Was bleibt also? Heilmann hat den Finger in eine still vor sich hin nässende Wunde gelegt: Wir bekommen Gesetze, die nicht ordentlich gelesen wurden. Die Demokratie ist angesichts der Eile und Komplexität vieler Vorhaben bisweilen wirklich zur "Formalie" geworden. Mit dem Begriff der formalen Demokratie hat der bayerische Wirtschaftsminister Hubert Aiwanger gerade die Grünen-Landtagsabgeordnete Katharina Schulze provoziert. Hier jedoch stimmt Aiwangers Schmähung, auf eine subtile, papierene Art: Dass alle Abgeordneten im Bundestag bei der Abstimmung ein Gesetz durchdrungen haben, war zwar schon immer eine wilde Fantasie - aber wenigstens Fachpolitiker sollten den Stoff verstehen können.

Die Zeit ist inzwischen aber immer knapper bemessen, sowohl für parlamentarische Beratungen wie auch für die Erörterung mit Verbänden. Auf deren - freilich interessengefärbte - Expertise ist die Politik schlicht angewiesen, das gilt für die in der Öffentlichkeit gern als "gut" empfundenen Lobbyisten, also etwa Verbraucherschutz- und Umweltverbände, wie für die vermeintlich "bösen", also die Industrievertreter.
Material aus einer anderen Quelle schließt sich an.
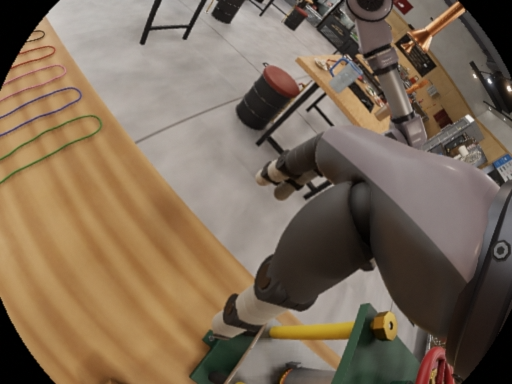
Die Jahreskonferenzen der Verbände hören sich daher inzwischen über die Jahre und Branchen hinweg erstaunlich gleich an: Beklagt wird stets, dass keine Zeit bleibt, die dicken Konvolute überhaupt zu studieren - manchmal muss ein Wochenende reichen.

Ganz oder teilweise unterm Radar

Zugegeben: Es gibt Demokratieprobleme, die sexier sind. Der Verlust von Vertrauen in Institutionen etwa, die sinkende Wahlbeteiligung, der Elitenargwohn, Anschläge auf Abgeordnetenbüros. Doch wenn Gesetze aus schnöder Zeitnot ganz oder teilweise unterm Radar laufen, ist auch das eine echtes Problem, auch wenn wir die Auswirkungen erst spät spüren.

Womöglich hat der CDU-Politiker also nicht nur der Union ein Wahlkampfthema für den Sommer und die anstehenden Landtagswahlen beschert. Klar: Die Regierung Scholz wird diesen Makel nicht so schnell wieder los. Die Erzählung, die da in Berlin würden über die Köpfe des Volks, sogar der Volksvertreter hinwegregieren, erhält nun frische Nahrung.

Die elende Debatte um die Heizungen hat aber dann doch noch etwas Nützliches: Gute Gesetze brauchen Zeit. Gerade dann, wenn es ums Klima geht.